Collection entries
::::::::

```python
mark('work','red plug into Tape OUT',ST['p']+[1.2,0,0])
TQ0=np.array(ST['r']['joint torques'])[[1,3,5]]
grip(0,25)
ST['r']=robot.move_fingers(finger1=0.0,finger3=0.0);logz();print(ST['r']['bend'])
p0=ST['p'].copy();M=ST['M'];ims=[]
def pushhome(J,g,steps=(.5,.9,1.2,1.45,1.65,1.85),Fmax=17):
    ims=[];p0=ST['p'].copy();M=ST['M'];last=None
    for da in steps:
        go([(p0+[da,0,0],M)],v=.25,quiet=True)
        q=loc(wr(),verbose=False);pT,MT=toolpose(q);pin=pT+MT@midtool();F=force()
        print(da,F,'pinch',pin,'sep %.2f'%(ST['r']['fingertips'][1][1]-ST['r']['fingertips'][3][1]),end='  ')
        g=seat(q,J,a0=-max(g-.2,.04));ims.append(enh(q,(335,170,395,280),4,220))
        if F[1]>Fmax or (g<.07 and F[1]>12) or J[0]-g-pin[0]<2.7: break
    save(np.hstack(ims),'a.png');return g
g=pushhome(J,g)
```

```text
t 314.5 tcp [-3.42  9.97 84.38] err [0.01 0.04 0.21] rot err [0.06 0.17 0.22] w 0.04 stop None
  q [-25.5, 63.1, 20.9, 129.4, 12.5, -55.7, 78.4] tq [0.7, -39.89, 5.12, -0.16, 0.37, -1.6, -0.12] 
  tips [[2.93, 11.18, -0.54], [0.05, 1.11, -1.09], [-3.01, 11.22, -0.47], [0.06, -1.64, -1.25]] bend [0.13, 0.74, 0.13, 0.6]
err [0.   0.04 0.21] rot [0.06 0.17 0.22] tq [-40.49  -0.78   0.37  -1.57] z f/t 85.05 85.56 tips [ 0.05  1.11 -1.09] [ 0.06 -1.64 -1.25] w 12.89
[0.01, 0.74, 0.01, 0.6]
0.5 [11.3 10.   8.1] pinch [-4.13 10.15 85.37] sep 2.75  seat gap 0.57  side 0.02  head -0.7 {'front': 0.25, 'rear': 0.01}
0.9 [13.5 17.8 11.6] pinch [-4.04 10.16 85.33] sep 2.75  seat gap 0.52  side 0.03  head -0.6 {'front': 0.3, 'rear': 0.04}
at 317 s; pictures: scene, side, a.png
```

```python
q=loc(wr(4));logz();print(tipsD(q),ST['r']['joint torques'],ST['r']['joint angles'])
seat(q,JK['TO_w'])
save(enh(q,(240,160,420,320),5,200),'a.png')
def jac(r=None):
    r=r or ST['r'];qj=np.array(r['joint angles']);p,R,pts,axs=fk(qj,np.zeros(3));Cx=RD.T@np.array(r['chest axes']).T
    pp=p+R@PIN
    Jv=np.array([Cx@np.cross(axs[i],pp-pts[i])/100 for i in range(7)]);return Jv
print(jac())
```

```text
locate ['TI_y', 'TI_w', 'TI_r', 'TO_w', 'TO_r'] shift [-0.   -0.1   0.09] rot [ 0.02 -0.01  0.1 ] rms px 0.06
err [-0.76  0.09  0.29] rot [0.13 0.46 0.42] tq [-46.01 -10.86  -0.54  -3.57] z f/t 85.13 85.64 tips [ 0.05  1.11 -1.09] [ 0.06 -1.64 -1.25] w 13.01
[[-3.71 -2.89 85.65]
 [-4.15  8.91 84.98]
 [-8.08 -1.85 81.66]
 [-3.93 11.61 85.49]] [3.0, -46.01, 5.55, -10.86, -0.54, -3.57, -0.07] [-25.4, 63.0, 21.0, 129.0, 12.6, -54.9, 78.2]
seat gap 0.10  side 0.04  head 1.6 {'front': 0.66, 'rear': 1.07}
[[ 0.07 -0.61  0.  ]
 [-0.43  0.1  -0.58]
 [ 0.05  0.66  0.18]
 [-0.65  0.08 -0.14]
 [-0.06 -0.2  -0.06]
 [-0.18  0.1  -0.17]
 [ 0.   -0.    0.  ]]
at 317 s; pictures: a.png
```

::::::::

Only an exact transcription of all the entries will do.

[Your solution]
```python
mark('work','red plug into Tape OUT',ST['p']+[1.2,0,0])
TQ0=np.array(ST['r']['joint torques'])[[1,3,5]]
grip(0,25)
ST['r']=robot.move_fingers(finger1=0.0,finger3=0.0);logz();print(ST['r']['bend'])
p0=ST['p'].copy();M=ST['M'];ims=[]
def pushhome(J,g,steps=(.5,.9,1.2,1.45,1.65,1.85),Fmax=17):
    ims=[];p0=ST['p'].copy();M=ST['M'];last=None
    for da in steps:
        go([(p0+[da,0,0],M)],v=.25,quiet=True)
        q=loc(wr(),verbose=False);pT,MT=toolpose(q);pin=pT+MT@midtool();F=force()
        print(da,F,'pinch',pin,'sep %.2f'%(ST['r']['fingertips'][1][1]-ST['r']['fingertips'][3][1]),end='  ')
        g=seat(q,J,a0=-max(g-.2,.04));ims.append(enh(q,(335,170,395,280),4,220))
        if F[1]>Fmax or (g<.07 and F[1]>12) or J[0]-g-pin[0]<2.7: break
    save(np.hstack(ims),'a.png');return g
g=pushhome(J,g)
```

```text
t 314.5 tcp [-3.42  9.97 84.38] err [0.01 0.04 0.21] rot err [0.06 0.17 0.22] w 0.04 stop None
  q [-25.5, 63.1, 20.9, 129.4, 12.5, -55.7, 78.4] tq [0.7, -39.89, 5.12, -0.16, 0.37, -1.6, -0.12] 
  tips [[2.93, 11.18, -0.54], [0.05, 1.11, -1.09], [-3.01, 11.22, -0.47], [0.06, -1.64, -1.25]] bend [0.13, 0.74, 0.13, 0.6]
err [0.   0.04 0.21] rot [0.06 0.17 0.22] tq [-40.49  -0.78   0.37  -1.57] z f/t 85.05 85.56 tips [ 0.05  1.11 -1.09] [ 0.06 -1.64 -1.25] w 12.89
[0.01, 0.74, 0.01, 0.6]
0.5 [11.3 10.   8.1] pinch [-4.13 10.15 85.37] sep 2.75  seat gap 0.57  side 0.02  head -0.7 {'front': 0.25, 'rear': 0.01}
0.9 [13.5 17.8 11.6] pinch [-4.04 10.16 85.33] sep 2.75  seat gap 0.52  side 0.03  head -0.6 {'front': 0.3, 'rear': 0.04}
at 317 s; pictures: scene, side, a.png
```

```python
q=loc(wr(4));logz();print(tipsD(q),ST['r']['joint torques'],ST['r']['joint angles'])
seat(q,JK['TO_w'])
save(enh(q,(240,160,420,320),5,200),'a.png')
def jac(r=None):
    r=r or ST['r'];qj=np.array(r['joint angles']);p,R,pts,axs=fk(qj,np.zeros(3));Cx=RD.T@np.array(r['chest axes']).T
    pp=p+R@PIN
    Jv=np.array([Cx@np.cross(axs[i],pp-pts[i])/100 for i in range(7)]);return Jv
print(jac())
```

```text
locate ['TI_y', 'TI_w', 'TI_r', 'TO_w', 'TO_r'] shift [-0.   -0.1   0.09] rot [ 0.02 -0.01  0.1 ] rms px 0.06
err [-0.76  0.09  0.29] rot [0.13 0.46 0.42] tq [-46.01 -10.86  -0.54  -3.57] z f/t 85.13 85.64 tips [ 0.05  1.11 -1.09] [ 0.06 -1.64 -1.25] w 13.01
[[-3.71 -2.89 85.65]
 [-4.15  8.91 84.98]
 [-8.08 -1.85 81.66]
 [-3.93 11.61 85.49]] [3.0, -46.01, 5.55, -10.86, -0.54, -3.57, -0.07] [-25.4, 63.0, 21.0, 129.0, 12.6, -54.9, 78.2]
seat gap 0.10  side 0.04  head 1.6 {'front': 0.66, 'rear': 1.07}
[[ 0.07 -0.61  0.  ]
 [-0.43  0.1  -0.58]
 [ 0.05  0.66  0.18]
 [-0.65  0.08 -0.14]
 [-0.06 -0.2  -0.06]
 [-0.18  0.1  -0.17]
 [ 0.   -0.    0.  ]]
at 317 s; pictures: a.png
```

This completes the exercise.